Deze maatregelen (zoals vluchtelingenquota of het ESM) kunnen niet na vier jaar simpelweg weer worden weggestemd in algemene verkiezingen. Daarnaast is het in Nederland moeilijk voor kiezers om Europese besluiten terug te draaien, omdat het overgrote deel van de partijen er een pro-Europese standaard op nahoudt (met uitzondering van de VVD, in verkiezingstijd). Referenda dienen in dat geval als een noodzakelijk democratische rem op de waan van de dag waarin politici zich bevinden.
Bezinning en discussie zijn de fundamenten van elk referendum. Dat partijen als de VVD door referenda gedwongen worden om politieke macht af te staan en in debat te gaan met de bevolking lijkt voor hen wellicht vreemd en eng.
De VVD en andere traditionele partijen (CDA en PvdA) hebben steeds minder leden. Dit proberen deze partijen op te lossen door zich moderner te presenteren en meer aspecten dan alleen politiek aan te bieden. Deze ‘vercommercialisering’ van de politiek zorgt echter niet voor meer betrokkenheid en ook zeker niet voor meer leden. Dat kan alleen worden bereikt door eindelijk de kiezer en zijn wens voor meer directe democratie serieuzer te nemen.

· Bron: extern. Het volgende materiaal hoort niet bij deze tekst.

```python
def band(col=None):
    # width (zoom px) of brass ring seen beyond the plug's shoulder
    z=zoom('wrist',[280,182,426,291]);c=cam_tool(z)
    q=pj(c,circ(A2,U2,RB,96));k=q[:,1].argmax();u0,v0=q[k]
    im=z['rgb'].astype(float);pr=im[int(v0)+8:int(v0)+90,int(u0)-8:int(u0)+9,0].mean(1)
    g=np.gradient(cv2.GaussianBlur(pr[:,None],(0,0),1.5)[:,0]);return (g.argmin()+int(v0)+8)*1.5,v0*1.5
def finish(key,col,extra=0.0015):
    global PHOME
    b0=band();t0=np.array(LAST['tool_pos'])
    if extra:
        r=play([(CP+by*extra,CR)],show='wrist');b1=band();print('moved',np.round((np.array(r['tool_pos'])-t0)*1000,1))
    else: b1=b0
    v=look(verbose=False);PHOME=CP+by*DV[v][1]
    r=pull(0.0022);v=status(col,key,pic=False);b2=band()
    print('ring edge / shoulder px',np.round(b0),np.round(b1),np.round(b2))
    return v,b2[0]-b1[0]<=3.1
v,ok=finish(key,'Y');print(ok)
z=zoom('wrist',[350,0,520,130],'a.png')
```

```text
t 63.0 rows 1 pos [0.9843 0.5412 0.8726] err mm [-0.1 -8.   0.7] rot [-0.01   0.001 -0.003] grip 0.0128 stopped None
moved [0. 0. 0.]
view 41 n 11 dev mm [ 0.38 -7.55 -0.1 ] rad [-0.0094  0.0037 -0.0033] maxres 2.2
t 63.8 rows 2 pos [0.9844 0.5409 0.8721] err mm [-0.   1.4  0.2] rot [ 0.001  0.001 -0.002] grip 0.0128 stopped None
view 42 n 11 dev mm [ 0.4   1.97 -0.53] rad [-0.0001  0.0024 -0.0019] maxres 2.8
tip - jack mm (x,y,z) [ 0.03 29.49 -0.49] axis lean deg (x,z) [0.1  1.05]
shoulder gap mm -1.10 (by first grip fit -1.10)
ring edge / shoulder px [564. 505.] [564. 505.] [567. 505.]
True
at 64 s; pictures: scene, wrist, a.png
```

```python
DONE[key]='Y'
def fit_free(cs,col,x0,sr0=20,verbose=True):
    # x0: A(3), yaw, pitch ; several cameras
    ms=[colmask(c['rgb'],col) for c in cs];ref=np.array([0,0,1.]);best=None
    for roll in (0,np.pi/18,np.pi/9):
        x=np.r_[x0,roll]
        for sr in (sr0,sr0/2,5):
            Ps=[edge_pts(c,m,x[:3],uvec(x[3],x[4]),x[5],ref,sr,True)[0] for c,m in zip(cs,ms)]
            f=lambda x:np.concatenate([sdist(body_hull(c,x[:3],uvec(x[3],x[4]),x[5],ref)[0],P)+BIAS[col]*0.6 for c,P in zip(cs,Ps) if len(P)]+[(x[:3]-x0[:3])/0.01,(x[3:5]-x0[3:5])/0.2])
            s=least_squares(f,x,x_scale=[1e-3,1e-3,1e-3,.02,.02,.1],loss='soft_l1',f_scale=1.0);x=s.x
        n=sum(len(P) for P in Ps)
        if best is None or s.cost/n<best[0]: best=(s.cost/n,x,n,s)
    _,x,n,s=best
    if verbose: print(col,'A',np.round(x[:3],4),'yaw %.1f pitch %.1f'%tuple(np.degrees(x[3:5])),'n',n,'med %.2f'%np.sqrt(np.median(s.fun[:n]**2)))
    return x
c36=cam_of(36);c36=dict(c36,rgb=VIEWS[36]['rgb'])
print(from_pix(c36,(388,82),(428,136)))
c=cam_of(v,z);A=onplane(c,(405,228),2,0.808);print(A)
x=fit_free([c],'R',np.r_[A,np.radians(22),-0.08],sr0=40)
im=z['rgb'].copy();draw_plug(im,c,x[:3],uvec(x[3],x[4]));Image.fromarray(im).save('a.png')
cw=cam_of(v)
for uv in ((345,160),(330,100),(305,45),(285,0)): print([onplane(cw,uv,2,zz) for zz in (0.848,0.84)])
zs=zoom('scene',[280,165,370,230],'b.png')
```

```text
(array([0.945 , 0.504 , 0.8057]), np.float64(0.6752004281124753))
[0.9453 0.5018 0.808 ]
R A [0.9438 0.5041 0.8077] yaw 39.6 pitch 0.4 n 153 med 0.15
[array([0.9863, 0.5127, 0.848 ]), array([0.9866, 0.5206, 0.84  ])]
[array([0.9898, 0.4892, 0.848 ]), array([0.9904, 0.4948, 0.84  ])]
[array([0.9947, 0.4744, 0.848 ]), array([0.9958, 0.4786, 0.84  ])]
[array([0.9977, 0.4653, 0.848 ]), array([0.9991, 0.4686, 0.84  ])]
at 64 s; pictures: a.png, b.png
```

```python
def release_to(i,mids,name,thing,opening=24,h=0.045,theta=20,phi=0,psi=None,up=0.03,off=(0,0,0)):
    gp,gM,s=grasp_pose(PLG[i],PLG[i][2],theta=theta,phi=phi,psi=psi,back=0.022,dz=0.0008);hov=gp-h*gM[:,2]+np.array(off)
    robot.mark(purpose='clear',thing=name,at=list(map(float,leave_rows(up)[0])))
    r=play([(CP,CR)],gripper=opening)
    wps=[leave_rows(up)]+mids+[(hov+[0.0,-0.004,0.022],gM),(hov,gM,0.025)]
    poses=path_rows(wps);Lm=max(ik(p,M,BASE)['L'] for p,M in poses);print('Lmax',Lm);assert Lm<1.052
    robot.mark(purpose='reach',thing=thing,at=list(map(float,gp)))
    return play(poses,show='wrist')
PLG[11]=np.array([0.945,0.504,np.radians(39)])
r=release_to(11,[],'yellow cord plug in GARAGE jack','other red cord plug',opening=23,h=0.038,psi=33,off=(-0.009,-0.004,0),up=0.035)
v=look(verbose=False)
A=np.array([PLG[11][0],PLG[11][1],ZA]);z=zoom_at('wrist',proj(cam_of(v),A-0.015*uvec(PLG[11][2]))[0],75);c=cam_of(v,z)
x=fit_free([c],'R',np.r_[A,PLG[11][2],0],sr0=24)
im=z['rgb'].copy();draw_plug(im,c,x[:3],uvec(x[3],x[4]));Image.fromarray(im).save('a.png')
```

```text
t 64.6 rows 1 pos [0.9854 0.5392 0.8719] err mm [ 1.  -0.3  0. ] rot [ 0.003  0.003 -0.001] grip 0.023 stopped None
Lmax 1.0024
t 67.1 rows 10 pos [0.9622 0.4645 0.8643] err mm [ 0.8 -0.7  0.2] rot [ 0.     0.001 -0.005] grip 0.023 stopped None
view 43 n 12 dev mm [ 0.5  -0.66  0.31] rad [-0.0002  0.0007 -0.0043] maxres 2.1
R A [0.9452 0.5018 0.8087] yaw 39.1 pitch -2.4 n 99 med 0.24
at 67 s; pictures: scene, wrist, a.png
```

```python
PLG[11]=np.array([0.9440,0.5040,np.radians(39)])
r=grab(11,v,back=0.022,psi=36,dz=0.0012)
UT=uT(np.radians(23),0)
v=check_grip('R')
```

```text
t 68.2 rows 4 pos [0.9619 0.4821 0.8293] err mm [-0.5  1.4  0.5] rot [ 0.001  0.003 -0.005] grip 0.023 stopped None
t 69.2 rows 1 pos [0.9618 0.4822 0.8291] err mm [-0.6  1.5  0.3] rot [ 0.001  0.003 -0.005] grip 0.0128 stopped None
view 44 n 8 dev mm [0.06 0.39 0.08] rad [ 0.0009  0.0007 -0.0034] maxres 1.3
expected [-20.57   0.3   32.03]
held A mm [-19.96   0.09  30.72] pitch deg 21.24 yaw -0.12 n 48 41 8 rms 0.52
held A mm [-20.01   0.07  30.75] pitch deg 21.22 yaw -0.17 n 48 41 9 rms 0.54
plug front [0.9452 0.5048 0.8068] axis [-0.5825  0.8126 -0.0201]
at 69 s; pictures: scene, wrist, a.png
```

Als VVD-lid merk ik dat veel VVD’ers voorstander zijn van een combinatie van representatieve democratie en directe democratie. Maar het (bijna heilige) geloof in de parlementaire democratie in zijn huidige vorm heeft desondanks zijn tijd wel gehad en de standaardargumenten van VVD-prominenten gaan niet meer op in de huidige informatiesamenleving.
Wil de VVD deze eeuw overleven dan moet de partij af van de angst voor meer directe democratie. Waarom zou de bevolking immers een partij vertrouwen als de partij de bevolking niet vertrouwt?